Evde dört ki̇şi̇yi̇z
Yaşlı kadın,
kasabın kapısında durdu. Cebinden paralarını çıkarıp, saymaya başladı. Ayırdığı
paraları bir eline alıp, diğer paraları çantasına koydu, girdi içeriye. Et
satan kasap, bir bayandı. “Buyrun”
dedi, gülümseyerek.
“İkiyüz gram kıyma istiyorum” sözünü
duyunca, suratı ekşidi hafiften. Bu kadarcık kıyma için uğraşmak sanki ona,
angarya gibi bir şeydi. Kasabın eti yağlı olmalı, öyle olunca da müşteride
yağlı olacak. Kuru bir müşterinin istediği kıyma ile paramı kazanılırmış.
Kasap, elbette
deyip dolaptan çıkardığı bir kemikten, et sıyırmaya başladı. Anlaşılan
sıyırdığı kemiklerdeki etlerden, iki yüz gram kıyma çıkaracaktı. Kadın “yağsız olursa sevinirim. Hasta eşime yemek
yağacağım” dedi. Kasap, duymadı bile.
O sırada, kelli
felli bir adam girdi içeriye. Tok ve kendinden emin bir sesle “iyi günler, kolay gelsin” dedikten
sonra, elindeki listeyi uzattı. Kadın listeye bakınca, dudakları kulaklarına
kadar gerildi. Alabildiğince gülümsedi.
“Buyrun oturun. Siz şöyle oturun. Hemen
hazırlıyorum” derken iyice hareketlendi. Biraz önce, iki yüz gram kıyma
isteyen kadını unuttu. Kocaman inek bacağı da tezgâhın üstünde kalakaldı.

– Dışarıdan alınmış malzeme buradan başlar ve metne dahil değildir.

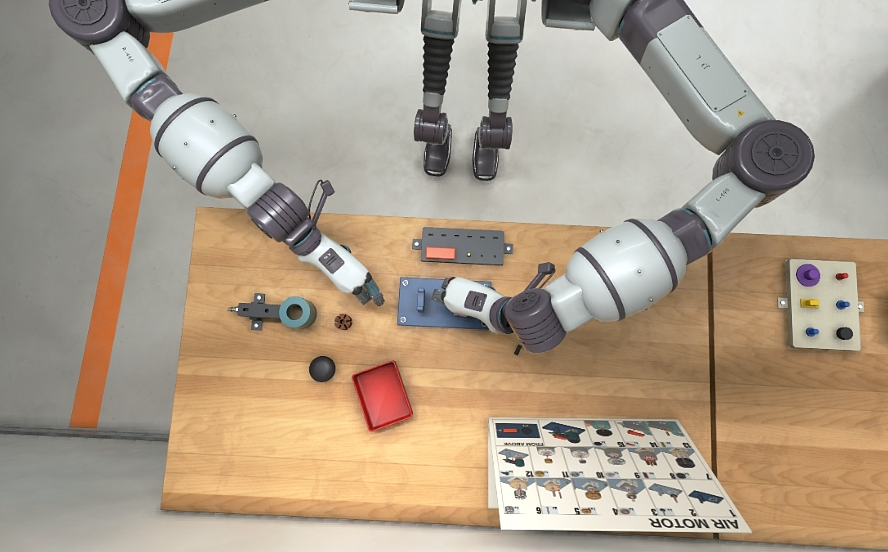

Kasap, dükkânın kapısındaki megafona üfledi. “Kasaba bir çay” dedi. Yaşlı kadın, elinde pazar çantasıyla öylece
kalakaldı.
Çay gelince, “oturun beyefendi rahatınıza bakın.”

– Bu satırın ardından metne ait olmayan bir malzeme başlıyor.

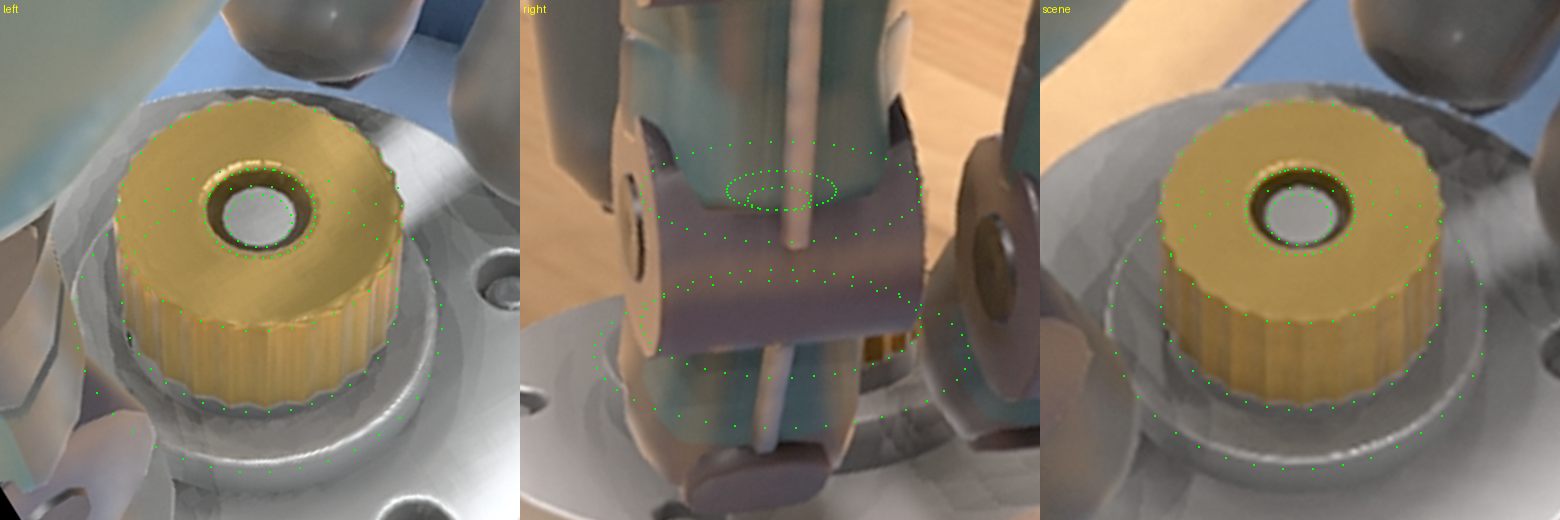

diye yineledi kasap. “Şimdi bütün
isteklerinizi yerine getireceğim” dedi.
Dolabın
içinden çıkardığı kıpkırmızı eti gösterip, “kıymanızı
bundan yapsam olur mu?” diye sordu. Onay alınca, hemen kıymayı yaptı. İki
defa çekip paketledi. “Kuzu pirzola
demişsiniz. Bakın beyefendi, böyle kuzuyu bizden başkasında bulamazsınız.

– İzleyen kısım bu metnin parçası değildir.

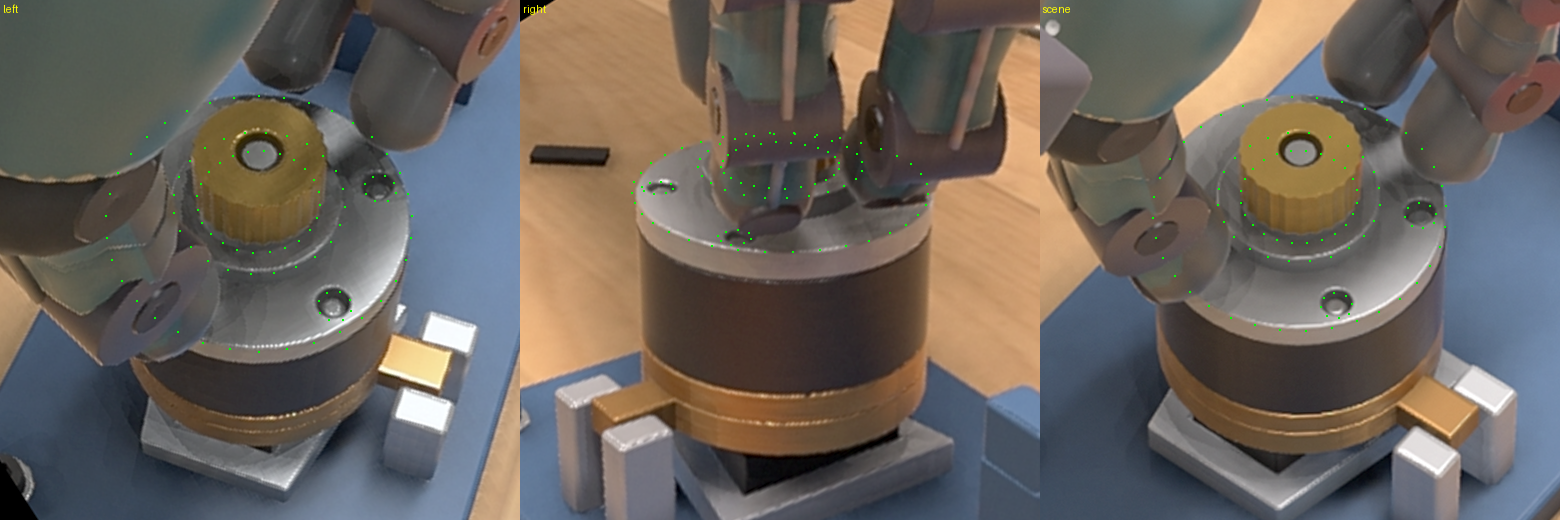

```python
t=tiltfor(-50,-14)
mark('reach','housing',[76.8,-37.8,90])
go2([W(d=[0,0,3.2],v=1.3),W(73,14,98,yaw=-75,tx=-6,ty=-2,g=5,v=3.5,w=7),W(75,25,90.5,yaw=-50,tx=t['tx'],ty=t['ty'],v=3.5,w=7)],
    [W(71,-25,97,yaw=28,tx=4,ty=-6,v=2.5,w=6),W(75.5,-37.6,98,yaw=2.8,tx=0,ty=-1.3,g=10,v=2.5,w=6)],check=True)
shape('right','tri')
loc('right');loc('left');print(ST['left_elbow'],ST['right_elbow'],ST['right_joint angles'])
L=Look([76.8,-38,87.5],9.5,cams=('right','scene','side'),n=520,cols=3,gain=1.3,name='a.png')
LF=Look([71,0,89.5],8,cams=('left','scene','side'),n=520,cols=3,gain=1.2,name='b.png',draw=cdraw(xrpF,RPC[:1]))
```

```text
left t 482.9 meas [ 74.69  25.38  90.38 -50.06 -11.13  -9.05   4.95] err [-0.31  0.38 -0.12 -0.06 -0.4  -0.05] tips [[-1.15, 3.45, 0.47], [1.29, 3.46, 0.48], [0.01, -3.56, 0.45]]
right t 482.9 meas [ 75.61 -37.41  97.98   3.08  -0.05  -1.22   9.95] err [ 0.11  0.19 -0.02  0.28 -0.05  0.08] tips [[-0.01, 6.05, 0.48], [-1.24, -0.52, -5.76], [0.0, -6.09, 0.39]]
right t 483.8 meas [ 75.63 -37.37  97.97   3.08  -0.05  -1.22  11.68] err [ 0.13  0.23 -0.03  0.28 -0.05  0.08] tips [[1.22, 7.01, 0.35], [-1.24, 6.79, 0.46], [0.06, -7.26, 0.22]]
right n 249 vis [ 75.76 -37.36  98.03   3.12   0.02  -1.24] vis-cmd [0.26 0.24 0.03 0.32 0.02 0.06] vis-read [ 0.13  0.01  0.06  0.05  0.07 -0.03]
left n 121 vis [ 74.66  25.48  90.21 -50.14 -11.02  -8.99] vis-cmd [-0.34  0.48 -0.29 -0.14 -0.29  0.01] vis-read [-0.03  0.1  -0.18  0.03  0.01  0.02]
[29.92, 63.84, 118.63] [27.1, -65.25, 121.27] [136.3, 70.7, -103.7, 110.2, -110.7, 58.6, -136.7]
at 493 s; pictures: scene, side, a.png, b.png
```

Bunları tavsiye ederim” dedi. Olur, alınca iki kilo pirzolayı yaptı, baharatlayıp
paketledi. Sonrada, “siz hiç terbiye
etmeyin. Ben gereğini yaptım. Doğrudan ızgaraya atın. Bakın görün ne güzel
olacak.” diye de yılışarak konuştu.
Sonra, bonfile
olacak bir eti çıkarıp uzattı tezgâhın üstüne, yavaşça itinayla kestiği bir
parçayı gösterdi adama. Adam olur verince, iki kilo da biftek sardı sarmaladı.
Yaşlı kadın
ayakta bekliyordu ve seyrediyordu bütün olanları.
Adam çayını
bitirince, asılı sucukları gördü. “Dört
kangal da sucuk alayım” dedi. Kadın sucukları da tartıp paketledi. Bütün
etleri bir pakete yerleştirirken, bir parçada kuyruk yağı koydu ve ekledi. “Beyefendi birazda kuyruk yağı koydum.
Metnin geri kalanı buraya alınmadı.